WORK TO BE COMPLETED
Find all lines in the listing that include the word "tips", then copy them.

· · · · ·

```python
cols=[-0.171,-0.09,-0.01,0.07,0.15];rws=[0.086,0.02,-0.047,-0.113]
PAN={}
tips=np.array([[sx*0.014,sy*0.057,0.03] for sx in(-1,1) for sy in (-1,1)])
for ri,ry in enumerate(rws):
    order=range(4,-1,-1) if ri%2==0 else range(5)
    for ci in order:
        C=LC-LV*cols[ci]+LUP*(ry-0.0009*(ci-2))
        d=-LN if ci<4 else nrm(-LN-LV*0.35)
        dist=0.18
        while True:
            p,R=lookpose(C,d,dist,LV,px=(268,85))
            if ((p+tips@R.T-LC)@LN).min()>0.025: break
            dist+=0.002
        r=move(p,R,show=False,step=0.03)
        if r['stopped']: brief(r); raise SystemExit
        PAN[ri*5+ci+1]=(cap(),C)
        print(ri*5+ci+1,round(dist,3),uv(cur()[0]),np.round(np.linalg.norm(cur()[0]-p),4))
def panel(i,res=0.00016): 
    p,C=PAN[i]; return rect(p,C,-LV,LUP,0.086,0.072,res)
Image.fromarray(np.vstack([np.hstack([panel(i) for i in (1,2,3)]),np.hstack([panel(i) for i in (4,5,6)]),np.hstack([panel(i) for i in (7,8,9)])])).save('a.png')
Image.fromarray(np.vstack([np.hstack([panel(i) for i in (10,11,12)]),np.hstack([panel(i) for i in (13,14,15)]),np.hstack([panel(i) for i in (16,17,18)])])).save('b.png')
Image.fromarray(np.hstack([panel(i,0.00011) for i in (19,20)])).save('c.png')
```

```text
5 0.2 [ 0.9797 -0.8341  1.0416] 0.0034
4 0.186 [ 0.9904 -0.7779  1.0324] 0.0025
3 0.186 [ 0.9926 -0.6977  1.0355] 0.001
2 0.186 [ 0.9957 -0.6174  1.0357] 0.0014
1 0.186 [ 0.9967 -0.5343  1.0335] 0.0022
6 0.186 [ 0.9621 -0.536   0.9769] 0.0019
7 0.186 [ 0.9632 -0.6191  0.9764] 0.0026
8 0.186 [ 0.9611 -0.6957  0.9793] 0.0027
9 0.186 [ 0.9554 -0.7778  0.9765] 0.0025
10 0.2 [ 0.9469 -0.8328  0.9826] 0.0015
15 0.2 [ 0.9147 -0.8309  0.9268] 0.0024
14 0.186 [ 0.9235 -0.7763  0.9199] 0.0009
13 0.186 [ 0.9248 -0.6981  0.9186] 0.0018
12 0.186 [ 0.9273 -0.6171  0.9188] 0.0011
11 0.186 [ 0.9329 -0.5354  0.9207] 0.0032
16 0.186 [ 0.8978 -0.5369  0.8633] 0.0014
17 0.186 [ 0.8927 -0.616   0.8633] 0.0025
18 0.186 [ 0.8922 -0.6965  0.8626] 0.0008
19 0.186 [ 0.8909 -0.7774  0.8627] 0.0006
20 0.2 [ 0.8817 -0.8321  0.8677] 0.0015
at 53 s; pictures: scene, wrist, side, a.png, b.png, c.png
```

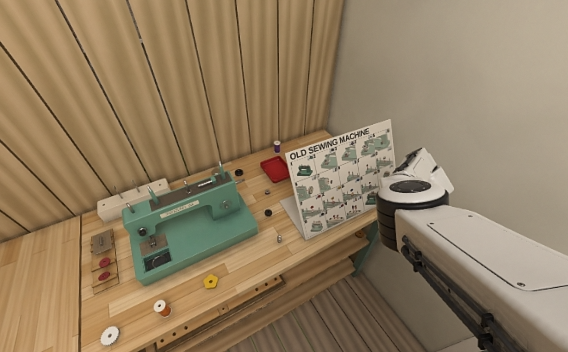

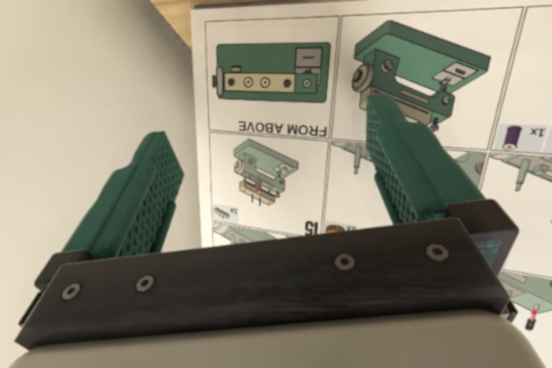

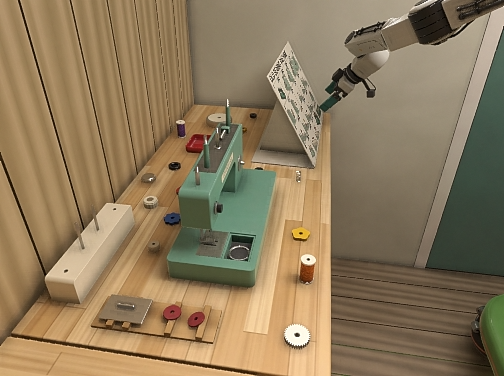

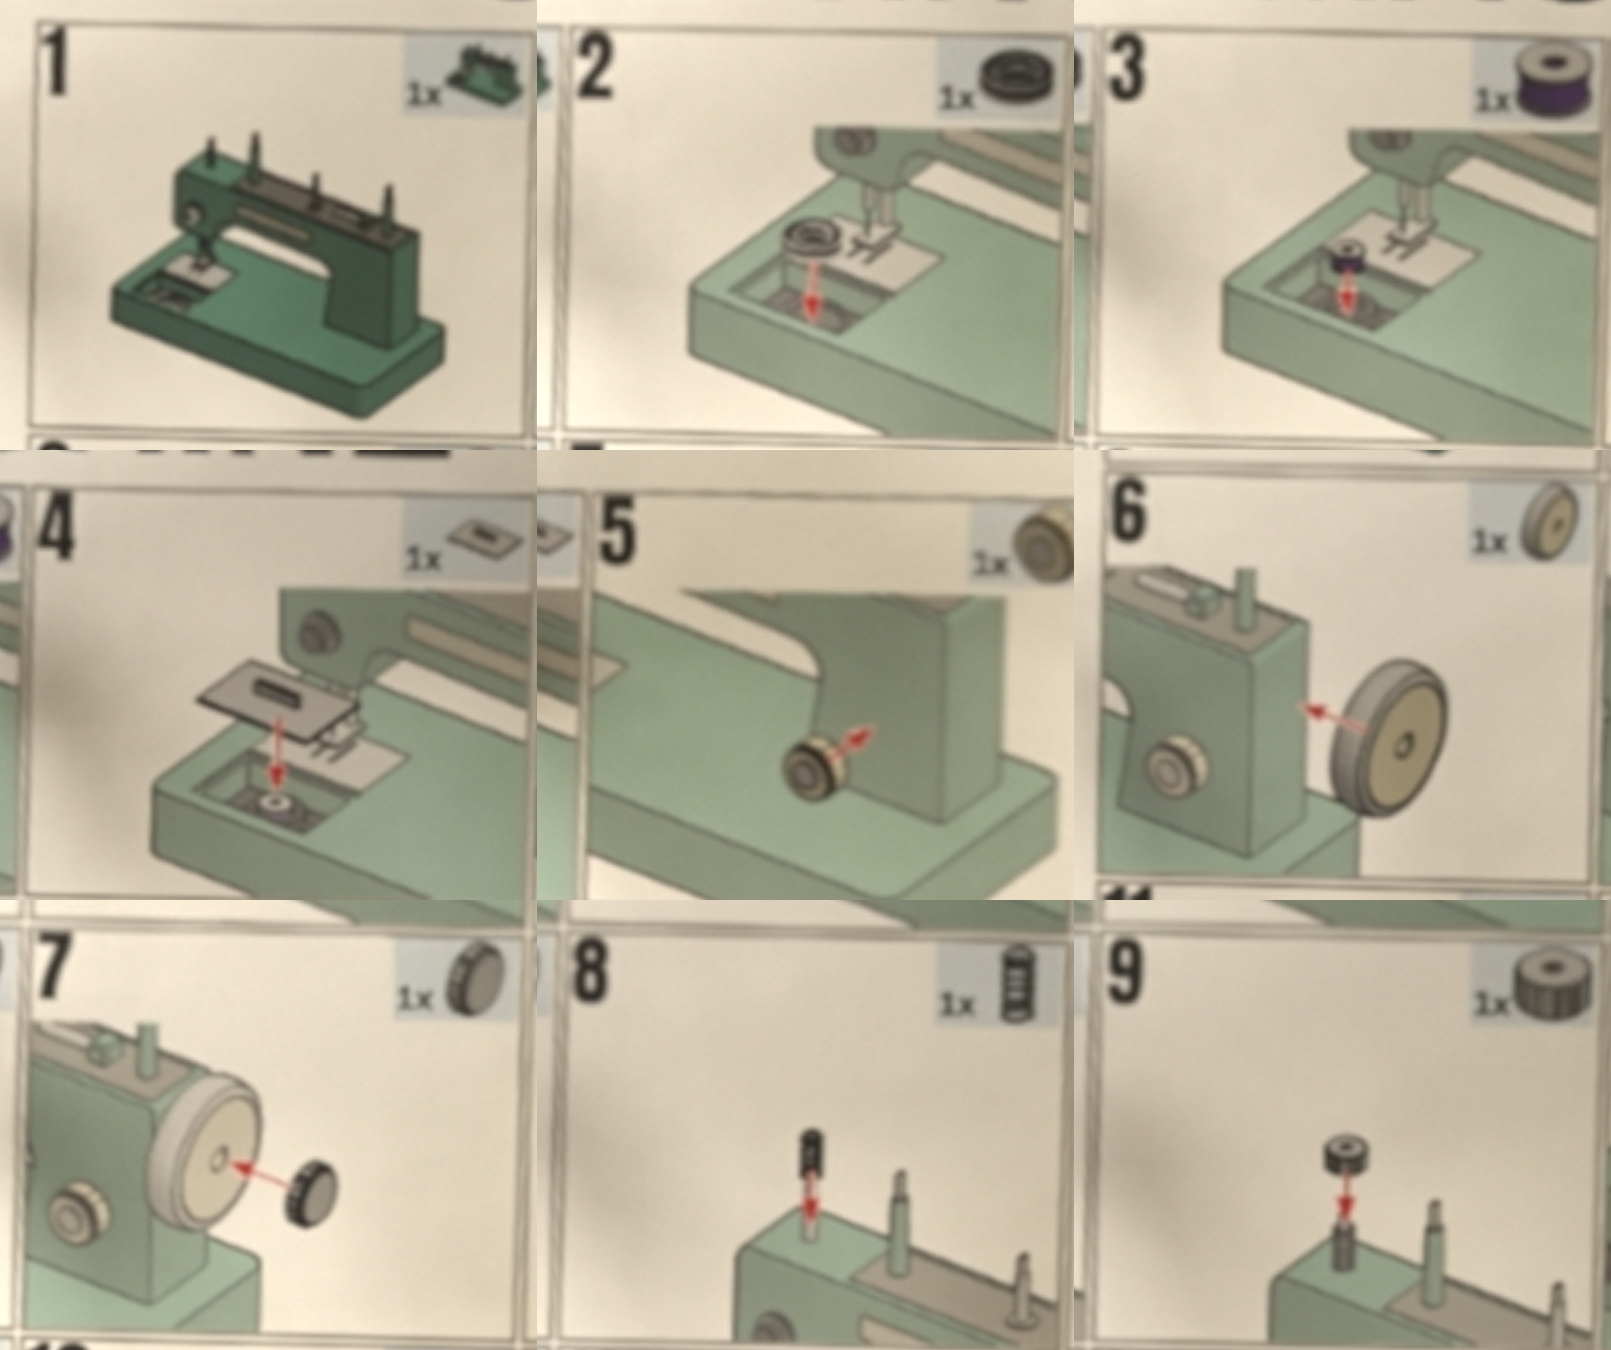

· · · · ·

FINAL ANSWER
tips=np.array([[sx*0.014,sy*0.057,0.03] for sx in(-1,1) for sy in (-1,1)])
            if ((p+tips@R.T-LC)@LN).min()>0.025: break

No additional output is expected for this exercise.